Adega de Ponte de Lima: Em terras de Loureiro e Vinhão

Adega Ponte Lima

O domingo é dia de missa. Talvez nas grandes cidades o apelo religioso não seja tão forte mas sabemos que na chamada “província” ainda é grande a fatia da população que cumpre as suas obrigações cristãs. Na região de Ponte de Lima não será, cremos, diferente. No entanto aqui, se é agricultor, é necessário ir […]

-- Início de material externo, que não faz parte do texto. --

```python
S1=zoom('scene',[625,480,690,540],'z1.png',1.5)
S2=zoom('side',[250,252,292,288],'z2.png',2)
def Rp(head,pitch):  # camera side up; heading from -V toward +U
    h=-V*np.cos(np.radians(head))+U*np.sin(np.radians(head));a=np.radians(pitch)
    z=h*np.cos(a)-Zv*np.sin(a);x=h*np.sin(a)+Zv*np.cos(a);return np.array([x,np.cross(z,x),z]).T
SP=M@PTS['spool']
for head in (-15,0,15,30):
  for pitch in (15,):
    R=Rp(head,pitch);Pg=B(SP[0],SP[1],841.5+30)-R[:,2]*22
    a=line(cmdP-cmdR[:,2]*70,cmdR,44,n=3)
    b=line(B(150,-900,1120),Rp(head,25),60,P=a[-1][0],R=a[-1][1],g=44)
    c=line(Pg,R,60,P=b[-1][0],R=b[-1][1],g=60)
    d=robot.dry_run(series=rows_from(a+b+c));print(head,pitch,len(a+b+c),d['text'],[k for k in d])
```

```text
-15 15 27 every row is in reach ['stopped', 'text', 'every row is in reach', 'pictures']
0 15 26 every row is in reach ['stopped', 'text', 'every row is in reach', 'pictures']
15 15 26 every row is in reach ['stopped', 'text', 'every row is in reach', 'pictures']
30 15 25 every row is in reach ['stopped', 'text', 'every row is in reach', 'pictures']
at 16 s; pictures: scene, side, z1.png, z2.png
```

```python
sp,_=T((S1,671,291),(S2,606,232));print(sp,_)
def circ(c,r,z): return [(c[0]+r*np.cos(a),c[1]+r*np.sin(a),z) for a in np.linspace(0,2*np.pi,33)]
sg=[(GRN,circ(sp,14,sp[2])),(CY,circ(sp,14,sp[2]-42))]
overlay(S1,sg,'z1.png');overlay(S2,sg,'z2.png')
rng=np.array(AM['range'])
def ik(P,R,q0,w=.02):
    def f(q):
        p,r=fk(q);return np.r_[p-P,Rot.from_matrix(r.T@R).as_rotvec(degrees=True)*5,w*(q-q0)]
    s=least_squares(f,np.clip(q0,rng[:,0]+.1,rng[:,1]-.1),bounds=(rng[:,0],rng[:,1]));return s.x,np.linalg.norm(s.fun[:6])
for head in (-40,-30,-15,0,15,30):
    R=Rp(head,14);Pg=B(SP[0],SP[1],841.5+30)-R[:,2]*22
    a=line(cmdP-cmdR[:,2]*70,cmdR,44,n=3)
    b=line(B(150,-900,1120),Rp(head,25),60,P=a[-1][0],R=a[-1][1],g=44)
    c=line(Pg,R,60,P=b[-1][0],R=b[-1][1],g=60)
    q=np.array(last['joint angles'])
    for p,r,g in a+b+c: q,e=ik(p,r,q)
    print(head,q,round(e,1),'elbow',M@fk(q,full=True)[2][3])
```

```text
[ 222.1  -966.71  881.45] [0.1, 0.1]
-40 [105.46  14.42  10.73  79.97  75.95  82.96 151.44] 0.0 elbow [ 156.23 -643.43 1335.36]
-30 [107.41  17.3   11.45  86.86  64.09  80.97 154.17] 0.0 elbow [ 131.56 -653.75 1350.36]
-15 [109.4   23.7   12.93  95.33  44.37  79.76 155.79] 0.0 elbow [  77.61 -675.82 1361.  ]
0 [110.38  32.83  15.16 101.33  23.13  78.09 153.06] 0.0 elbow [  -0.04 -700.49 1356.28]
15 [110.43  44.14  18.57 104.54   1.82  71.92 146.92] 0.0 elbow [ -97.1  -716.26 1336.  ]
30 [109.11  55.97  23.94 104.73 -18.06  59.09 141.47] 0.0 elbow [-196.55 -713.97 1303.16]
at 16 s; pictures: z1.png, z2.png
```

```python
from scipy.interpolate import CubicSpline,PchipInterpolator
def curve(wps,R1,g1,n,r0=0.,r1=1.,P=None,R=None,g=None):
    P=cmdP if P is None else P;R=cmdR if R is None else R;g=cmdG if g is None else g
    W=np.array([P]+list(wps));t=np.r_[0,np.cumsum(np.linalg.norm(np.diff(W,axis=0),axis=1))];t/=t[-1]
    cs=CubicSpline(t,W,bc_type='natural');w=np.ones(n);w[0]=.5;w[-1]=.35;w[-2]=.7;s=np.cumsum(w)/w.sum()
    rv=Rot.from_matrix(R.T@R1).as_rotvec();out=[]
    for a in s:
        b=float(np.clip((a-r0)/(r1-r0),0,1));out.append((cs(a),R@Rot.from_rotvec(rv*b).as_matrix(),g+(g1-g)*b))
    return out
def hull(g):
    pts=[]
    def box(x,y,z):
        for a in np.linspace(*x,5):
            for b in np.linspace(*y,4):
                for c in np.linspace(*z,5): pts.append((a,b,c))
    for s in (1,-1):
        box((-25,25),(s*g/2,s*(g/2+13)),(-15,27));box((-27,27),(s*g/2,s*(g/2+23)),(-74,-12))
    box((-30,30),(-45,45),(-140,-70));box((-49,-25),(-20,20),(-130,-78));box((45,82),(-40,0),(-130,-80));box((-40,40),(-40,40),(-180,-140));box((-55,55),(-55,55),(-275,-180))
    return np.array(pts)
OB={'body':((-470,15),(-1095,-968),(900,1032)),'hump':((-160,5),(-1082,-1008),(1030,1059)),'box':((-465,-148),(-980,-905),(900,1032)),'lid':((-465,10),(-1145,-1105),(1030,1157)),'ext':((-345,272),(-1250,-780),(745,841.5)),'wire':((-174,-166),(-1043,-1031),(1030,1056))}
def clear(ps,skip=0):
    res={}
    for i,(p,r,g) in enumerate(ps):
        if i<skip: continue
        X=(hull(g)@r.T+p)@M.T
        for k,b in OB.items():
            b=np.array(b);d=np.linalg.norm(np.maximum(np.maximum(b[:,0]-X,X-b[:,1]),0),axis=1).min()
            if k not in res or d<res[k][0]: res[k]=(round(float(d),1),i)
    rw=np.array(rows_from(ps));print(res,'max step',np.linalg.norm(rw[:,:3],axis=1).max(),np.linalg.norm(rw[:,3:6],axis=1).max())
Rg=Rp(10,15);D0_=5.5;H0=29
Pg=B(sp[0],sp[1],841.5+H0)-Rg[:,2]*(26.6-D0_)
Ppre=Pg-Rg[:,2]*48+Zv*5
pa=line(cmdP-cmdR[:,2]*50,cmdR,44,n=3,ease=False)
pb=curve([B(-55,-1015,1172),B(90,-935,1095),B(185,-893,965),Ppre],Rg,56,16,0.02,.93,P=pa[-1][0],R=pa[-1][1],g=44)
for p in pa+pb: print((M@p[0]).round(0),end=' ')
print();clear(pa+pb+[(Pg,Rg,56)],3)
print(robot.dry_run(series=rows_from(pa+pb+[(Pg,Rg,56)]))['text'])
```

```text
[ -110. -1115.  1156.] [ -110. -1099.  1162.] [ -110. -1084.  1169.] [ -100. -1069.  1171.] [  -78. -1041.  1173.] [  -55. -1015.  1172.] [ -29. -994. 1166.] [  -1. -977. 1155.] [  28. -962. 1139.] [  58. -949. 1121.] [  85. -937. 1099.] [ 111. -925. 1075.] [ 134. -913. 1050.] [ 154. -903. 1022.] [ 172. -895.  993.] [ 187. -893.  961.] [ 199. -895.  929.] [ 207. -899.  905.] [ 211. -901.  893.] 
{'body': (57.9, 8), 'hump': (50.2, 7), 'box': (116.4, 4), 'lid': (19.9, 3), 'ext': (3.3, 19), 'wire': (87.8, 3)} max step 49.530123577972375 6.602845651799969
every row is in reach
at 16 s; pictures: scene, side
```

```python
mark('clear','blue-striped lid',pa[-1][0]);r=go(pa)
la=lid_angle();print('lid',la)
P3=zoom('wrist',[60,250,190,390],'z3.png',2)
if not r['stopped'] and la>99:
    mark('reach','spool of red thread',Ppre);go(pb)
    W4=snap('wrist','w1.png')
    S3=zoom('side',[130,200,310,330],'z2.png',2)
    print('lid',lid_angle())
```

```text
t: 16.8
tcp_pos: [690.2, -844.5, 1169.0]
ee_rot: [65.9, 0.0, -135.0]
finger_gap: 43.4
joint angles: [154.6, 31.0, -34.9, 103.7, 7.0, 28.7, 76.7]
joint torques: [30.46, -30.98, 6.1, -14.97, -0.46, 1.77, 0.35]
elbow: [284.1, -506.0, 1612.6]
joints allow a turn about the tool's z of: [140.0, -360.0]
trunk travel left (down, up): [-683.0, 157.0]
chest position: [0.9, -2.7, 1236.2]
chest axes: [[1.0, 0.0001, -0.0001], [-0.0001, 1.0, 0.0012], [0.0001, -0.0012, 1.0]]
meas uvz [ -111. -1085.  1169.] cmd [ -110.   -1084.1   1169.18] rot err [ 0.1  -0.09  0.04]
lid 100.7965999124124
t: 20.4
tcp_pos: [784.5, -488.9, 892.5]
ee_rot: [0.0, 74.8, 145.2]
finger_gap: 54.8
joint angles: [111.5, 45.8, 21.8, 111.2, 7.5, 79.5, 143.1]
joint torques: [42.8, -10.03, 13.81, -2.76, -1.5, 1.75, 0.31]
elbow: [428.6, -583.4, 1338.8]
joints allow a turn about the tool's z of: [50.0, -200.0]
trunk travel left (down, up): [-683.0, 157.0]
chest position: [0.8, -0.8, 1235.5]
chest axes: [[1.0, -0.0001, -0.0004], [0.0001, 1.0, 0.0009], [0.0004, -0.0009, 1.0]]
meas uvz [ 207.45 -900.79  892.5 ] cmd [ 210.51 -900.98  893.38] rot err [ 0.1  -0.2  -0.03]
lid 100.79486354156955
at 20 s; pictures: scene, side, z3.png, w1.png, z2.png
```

O domingo é dia de missa. Talvez nas grandes cidades o apelo religioso não seja tão forte mas sabemos que na chamada “província” ainda é grande a fatia da população que cumpre as suas obrigações cristãs. Na região de Ponte de Lima não será, cremos, diferente. No entanto aqui, se é agricultor, é necessário ir à missa, mesmo que não haja qualquer convicção religiosa. É que ir ouvir a prédica do pároco é a maneira mais certa de, atempadamente, se saber quais os tratamentos da vinha que são obrigatórios e que não estão dependentes dos caprichos do lavrador. Doenças como a flavescência dourada implicam tratamentos obrigatórios e que têm datas certas; e é na missa que se fica a saber quando se tem de cumprir a obrigação. Há assim um “interlúdio”, uma espécie de “antes da ordem do dia” em que todos os paroquianos ficam a saber o que há a fazer. E numa comunidade em que a Adega Cooperativa funciona como motor da região, foi esta a melhor solução que se encontrou para que ninguém fique sem informação. É ateu? Não é praticante? Vá na mesma à missa que dessa forma fica por dentro dos assuntos que importam.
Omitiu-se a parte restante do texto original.